Prototypes for border wall are up, but no funding from Congress (or Mexico)

Trump continued to move on his vision of an “impenetrable, physical, tall, powerful, beautiful” border wall. Eight prototypes are standing in San Diego, Calif., awaiting judgment from his administration about how to move forward.

But keeping this promise requires cash.

Mexico refuses to pay. Republican lawmakers are still figuring out how to cover the costs.

The trends, however, show Trump is making good on his promises without active construction of a border wall.

Illegal border crossings continued to fall, reaching the lowest point in fiscal year 2017 since 1971. The Trump administration said low apprehension numbers possibly reflect “an increased deterrent effect” from its “stronger interior enforcement efforts."

U.S. Customs and Immigration Enforcement arrests in the interior of the country for civil violations of immigration laws increased 30 percent from fiscal years 2016 to 2017.

"My sense is that (Trump’s) rhetoric probably did scare off people, and more than just the rhetoric, also the heavy handedness of immigration enforcement policies in the United States," said Vanda Felbab-Brown, a senior fellow at the Brookings Institution.

That said, border apprehensions have been on a downward trend for a long time, Felbab-Brown said. In the 1980s, there was an average of 1 million border patrol apprehensions a year at the southwest border. During the Obama administration, the average was below 500,000.

Trump has made some concessions on the vision already, saying it won’t span the nearly 2,000-mile-long U.S.-Mexico border.
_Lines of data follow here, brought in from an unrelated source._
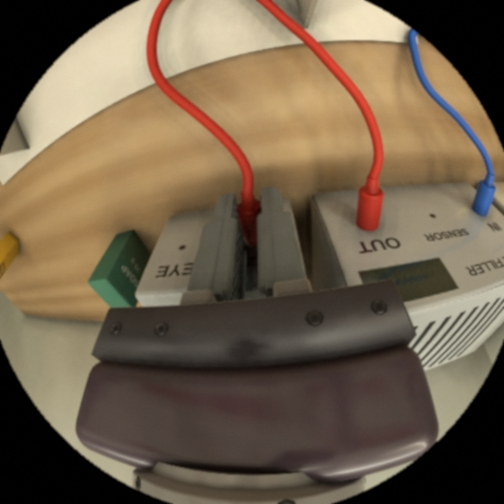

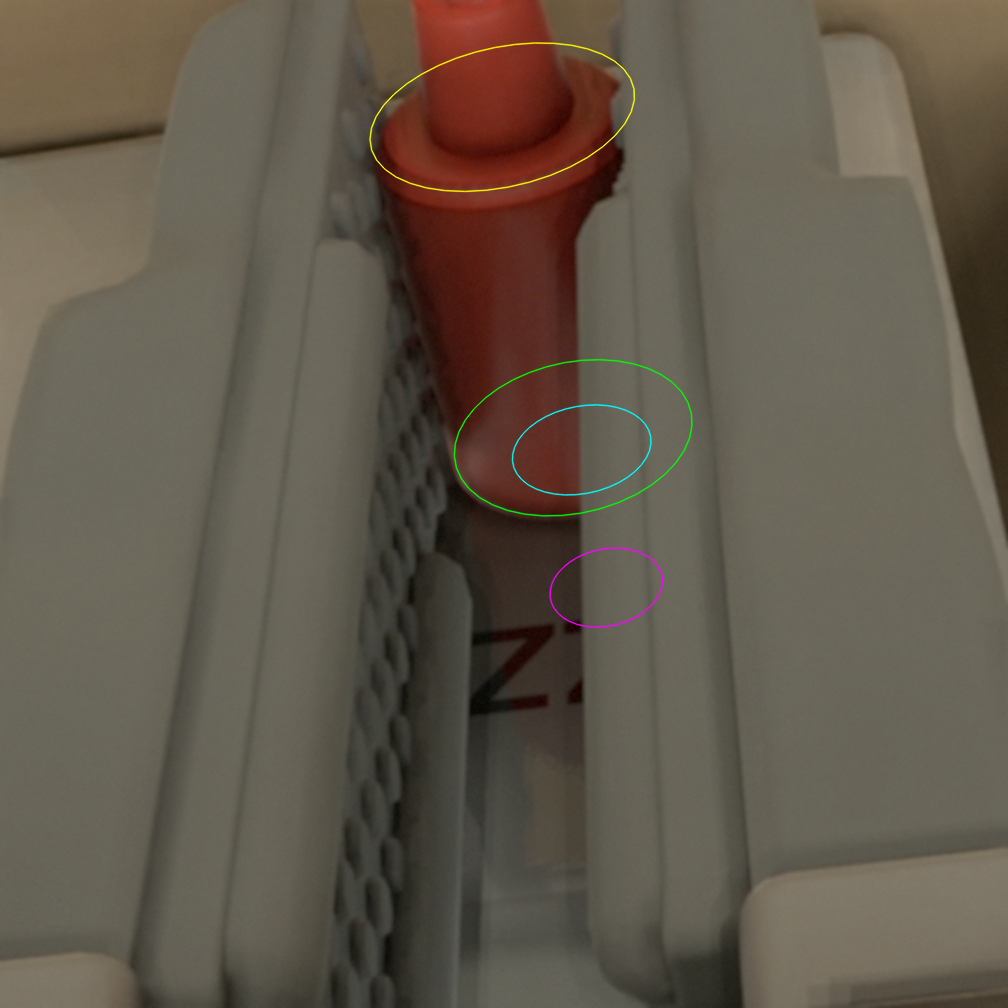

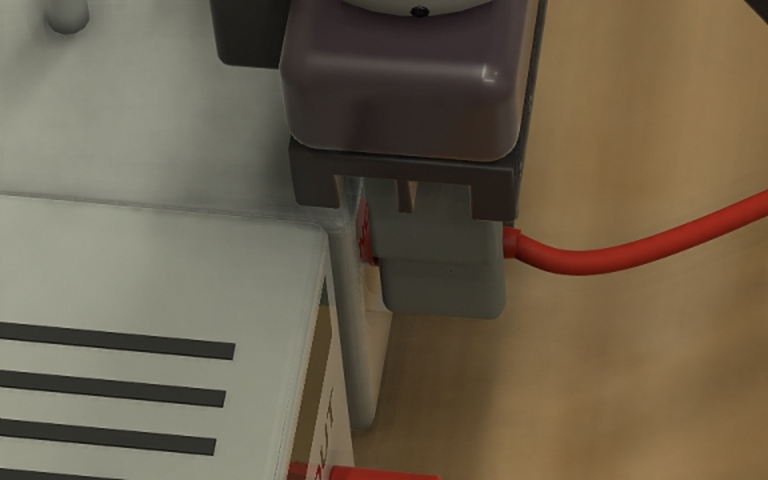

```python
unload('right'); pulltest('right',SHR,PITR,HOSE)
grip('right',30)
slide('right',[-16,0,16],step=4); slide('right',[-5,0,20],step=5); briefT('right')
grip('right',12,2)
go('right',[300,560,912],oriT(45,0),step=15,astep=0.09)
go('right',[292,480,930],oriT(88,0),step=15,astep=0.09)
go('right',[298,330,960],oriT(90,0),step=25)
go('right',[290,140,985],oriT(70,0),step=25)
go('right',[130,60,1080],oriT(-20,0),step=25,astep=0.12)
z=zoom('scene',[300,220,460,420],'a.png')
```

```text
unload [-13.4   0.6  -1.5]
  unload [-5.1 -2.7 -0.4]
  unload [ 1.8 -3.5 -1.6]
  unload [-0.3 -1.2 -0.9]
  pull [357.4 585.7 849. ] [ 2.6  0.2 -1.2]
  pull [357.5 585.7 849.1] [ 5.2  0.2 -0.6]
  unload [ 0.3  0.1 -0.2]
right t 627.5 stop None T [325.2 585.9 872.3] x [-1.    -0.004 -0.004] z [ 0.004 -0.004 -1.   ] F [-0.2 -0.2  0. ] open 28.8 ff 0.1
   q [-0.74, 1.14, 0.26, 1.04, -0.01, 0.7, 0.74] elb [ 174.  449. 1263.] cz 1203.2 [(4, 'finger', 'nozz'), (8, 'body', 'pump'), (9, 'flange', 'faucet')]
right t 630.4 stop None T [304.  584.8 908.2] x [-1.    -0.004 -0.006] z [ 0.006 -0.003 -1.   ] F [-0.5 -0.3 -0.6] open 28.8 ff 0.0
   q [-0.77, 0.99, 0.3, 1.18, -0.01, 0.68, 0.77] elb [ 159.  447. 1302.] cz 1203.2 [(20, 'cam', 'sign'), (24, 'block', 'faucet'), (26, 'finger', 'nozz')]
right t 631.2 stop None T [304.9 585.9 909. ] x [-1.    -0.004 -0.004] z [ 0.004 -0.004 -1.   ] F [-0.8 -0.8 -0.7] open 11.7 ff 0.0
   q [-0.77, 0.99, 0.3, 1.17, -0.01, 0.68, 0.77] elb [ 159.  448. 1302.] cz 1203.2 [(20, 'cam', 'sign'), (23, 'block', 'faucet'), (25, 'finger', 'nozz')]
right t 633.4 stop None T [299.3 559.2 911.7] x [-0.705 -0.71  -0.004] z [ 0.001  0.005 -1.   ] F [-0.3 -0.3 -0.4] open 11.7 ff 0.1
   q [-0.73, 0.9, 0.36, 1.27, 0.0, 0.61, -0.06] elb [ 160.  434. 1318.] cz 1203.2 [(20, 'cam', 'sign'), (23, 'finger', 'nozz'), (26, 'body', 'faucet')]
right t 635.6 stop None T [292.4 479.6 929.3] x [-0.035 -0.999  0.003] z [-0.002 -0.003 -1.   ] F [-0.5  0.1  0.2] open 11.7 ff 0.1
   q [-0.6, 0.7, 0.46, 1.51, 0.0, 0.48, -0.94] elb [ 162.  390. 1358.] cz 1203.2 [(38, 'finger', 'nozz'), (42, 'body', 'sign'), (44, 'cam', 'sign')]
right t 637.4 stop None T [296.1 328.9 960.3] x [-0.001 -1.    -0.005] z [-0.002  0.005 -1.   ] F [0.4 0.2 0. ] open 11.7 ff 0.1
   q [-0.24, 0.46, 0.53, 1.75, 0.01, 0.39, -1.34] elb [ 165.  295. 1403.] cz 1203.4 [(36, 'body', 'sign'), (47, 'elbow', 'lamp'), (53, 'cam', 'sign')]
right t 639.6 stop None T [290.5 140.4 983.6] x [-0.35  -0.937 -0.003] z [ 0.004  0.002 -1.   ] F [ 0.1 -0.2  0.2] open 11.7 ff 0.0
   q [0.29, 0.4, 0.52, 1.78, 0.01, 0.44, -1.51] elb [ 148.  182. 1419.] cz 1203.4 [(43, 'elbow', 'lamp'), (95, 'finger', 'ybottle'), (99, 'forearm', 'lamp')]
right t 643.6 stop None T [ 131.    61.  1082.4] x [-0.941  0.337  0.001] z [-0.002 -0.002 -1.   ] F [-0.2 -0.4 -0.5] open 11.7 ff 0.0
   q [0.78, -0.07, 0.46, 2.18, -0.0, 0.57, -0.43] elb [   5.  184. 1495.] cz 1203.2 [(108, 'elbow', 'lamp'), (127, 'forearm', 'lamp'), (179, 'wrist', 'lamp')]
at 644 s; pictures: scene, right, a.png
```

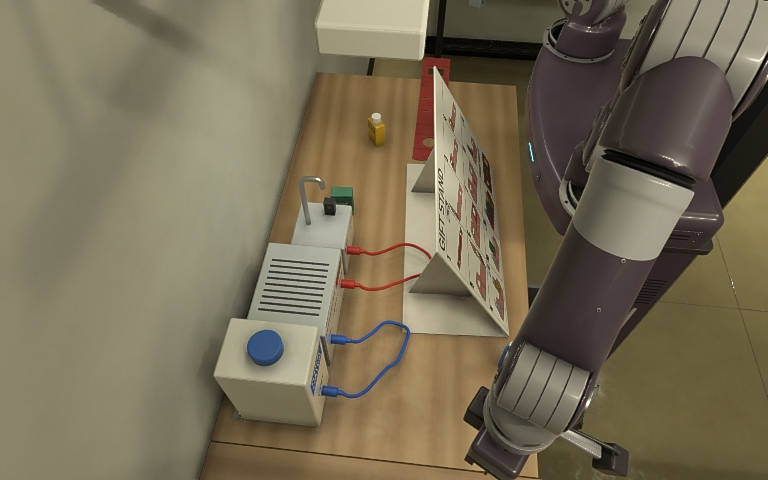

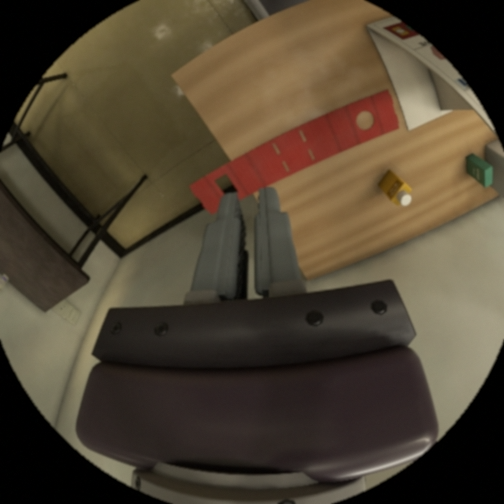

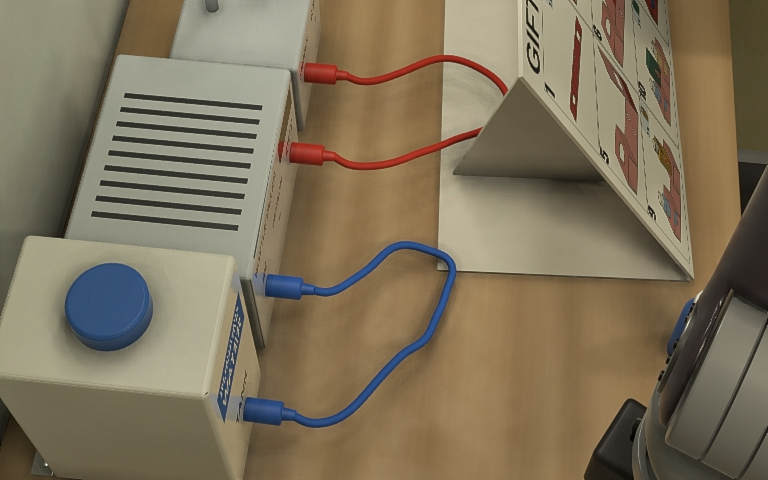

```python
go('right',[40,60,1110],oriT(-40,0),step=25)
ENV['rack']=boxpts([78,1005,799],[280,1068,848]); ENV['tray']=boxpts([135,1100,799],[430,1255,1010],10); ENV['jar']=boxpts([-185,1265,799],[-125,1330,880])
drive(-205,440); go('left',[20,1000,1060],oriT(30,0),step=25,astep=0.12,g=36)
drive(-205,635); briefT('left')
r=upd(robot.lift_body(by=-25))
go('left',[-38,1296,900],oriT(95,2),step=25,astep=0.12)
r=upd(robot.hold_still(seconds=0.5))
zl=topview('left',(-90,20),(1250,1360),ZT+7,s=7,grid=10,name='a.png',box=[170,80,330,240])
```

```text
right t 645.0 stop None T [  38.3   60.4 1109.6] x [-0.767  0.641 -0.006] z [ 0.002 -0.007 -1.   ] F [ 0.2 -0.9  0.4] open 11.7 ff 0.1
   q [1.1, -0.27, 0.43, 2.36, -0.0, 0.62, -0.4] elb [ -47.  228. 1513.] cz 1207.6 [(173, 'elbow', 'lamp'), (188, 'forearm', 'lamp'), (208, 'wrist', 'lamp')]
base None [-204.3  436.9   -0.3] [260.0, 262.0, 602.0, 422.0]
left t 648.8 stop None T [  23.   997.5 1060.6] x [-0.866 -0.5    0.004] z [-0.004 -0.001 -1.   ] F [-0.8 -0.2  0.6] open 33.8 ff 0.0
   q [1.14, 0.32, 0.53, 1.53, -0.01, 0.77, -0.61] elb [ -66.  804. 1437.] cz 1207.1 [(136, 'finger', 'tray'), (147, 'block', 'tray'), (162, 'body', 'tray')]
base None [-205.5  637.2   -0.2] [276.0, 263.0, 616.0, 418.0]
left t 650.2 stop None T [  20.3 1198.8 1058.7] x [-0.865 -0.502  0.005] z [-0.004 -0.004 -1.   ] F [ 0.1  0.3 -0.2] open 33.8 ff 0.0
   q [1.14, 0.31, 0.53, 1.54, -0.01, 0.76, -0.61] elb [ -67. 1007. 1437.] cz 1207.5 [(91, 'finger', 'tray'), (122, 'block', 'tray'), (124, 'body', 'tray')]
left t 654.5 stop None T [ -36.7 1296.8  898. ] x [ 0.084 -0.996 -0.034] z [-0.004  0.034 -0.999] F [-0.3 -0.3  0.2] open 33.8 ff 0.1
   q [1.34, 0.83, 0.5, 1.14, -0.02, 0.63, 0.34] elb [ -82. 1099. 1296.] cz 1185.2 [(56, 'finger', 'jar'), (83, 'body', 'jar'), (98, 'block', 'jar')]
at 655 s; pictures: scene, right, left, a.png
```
It may even be “see-through,” Trump said, and “there could be some fencing.”

Homeland Security Secretary Kirstjen M. Nielsen — who replaced John Kelly, Trump’s second White House chief of staff — affirmed in her November Senate confirmation hearing that a border wall wouldn’t run “from sea to shining sea.”

As matters stand, Trump’s promise to build a border wall rates In the Works.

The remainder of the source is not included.